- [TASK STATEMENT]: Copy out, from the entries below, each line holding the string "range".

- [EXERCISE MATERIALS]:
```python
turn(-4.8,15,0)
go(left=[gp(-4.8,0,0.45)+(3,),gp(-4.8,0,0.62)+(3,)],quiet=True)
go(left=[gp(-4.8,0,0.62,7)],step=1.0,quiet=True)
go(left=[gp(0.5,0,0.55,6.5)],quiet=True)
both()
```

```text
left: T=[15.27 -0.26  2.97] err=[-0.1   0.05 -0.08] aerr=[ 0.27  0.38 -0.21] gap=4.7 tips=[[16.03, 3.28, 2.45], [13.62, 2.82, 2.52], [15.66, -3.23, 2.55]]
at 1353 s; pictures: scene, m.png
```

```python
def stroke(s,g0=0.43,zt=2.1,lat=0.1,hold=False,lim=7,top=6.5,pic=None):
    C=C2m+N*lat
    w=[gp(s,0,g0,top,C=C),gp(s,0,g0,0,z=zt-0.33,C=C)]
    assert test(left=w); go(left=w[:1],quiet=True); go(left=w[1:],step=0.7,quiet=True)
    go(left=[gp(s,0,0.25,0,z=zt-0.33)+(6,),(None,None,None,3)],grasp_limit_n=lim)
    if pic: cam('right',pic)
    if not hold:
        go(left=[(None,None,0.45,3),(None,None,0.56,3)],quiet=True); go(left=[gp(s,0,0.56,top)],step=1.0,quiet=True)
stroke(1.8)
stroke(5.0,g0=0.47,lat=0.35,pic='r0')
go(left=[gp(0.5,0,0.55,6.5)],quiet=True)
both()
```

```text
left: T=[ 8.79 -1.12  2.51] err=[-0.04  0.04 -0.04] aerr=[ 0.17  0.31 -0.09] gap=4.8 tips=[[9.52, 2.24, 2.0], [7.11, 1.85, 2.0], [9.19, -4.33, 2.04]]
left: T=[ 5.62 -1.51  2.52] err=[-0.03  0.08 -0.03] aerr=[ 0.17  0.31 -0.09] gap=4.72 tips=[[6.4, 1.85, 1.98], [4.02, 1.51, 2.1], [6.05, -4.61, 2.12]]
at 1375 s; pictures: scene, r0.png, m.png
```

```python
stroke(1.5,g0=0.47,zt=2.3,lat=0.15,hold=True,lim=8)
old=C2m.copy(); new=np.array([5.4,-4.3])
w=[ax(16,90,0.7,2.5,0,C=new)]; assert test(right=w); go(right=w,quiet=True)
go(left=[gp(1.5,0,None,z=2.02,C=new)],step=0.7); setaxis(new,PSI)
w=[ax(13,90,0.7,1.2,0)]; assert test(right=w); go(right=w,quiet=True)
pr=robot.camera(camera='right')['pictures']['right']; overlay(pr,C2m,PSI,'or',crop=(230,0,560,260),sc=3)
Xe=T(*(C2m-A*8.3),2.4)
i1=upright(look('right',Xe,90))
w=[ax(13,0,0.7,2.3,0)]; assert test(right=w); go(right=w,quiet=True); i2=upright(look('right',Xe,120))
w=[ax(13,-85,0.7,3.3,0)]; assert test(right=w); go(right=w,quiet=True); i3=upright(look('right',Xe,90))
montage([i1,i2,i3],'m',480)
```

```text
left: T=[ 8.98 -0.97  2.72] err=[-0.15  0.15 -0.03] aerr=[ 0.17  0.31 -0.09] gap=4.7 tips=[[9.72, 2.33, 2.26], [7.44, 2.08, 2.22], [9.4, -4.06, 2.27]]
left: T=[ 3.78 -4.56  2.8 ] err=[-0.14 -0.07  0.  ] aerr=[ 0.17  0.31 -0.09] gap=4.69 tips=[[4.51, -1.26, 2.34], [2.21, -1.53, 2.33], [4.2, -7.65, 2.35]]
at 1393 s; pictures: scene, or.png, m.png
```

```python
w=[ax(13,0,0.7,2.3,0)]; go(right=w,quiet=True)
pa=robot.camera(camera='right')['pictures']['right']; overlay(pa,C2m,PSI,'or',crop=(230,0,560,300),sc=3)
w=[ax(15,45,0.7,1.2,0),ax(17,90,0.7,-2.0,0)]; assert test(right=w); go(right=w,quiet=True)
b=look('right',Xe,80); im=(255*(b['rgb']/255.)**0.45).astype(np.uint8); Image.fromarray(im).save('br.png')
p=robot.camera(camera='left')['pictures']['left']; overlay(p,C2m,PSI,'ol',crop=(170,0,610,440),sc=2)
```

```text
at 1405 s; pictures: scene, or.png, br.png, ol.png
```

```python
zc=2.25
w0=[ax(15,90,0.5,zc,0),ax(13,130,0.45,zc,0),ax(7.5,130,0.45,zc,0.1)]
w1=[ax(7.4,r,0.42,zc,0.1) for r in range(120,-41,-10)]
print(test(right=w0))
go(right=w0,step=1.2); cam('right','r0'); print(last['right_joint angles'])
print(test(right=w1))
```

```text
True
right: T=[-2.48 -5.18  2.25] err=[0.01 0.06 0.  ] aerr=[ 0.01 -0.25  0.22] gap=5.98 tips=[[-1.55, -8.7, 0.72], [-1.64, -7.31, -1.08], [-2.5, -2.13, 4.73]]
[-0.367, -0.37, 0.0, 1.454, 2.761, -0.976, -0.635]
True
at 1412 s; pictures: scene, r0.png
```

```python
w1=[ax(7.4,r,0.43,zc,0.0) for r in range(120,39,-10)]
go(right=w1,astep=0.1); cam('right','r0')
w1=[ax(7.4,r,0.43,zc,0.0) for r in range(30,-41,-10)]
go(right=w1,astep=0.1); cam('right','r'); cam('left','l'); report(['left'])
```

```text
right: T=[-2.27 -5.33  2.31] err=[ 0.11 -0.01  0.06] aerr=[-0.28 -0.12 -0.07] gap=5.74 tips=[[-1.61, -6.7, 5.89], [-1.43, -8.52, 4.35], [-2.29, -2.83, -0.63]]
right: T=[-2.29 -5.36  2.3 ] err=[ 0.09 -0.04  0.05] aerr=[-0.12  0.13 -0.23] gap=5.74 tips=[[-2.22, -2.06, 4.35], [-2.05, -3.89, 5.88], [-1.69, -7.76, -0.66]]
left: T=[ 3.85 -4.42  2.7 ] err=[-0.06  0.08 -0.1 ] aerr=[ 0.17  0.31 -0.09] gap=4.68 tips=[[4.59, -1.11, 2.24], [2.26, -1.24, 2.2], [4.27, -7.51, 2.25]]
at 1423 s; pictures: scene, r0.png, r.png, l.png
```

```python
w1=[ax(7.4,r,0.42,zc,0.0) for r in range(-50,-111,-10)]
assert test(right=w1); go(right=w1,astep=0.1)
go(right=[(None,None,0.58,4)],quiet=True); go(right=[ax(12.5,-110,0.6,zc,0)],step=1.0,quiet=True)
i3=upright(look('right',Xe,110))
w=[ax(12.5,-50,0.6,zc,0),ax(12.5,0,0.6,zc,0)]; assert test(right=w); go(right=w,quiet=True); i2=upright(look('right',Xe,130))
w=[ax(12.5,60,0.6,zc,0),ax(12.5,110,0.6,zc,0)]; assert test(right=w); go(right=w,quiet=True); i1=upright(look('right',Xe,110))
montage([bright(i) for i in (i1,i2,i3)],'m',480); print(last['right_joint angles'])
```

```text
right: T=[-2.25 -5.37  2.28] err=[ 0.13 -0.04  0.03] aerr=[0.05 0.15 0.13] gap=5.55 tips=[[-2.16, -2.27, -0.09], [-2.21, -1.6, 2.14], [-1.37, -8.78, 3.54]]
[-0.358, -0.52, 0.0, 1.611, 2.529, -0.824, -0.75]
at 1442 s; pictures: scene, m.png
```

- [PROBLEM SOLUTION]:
w1=[ax(7.4,r,0.42,zc,0.1) for r in range(120,-41,-10)]
w1=[ax(7.4,r,0.43,zc,0.0) for r in range(120,39,-10)]
w1=[ax(7.4,r,0.43,zc,0.0) for r in range(30,-41,-10)]
w1=[ax(7.4,r,0.42,zc,0.0) for r in range(-50,-111,-10)]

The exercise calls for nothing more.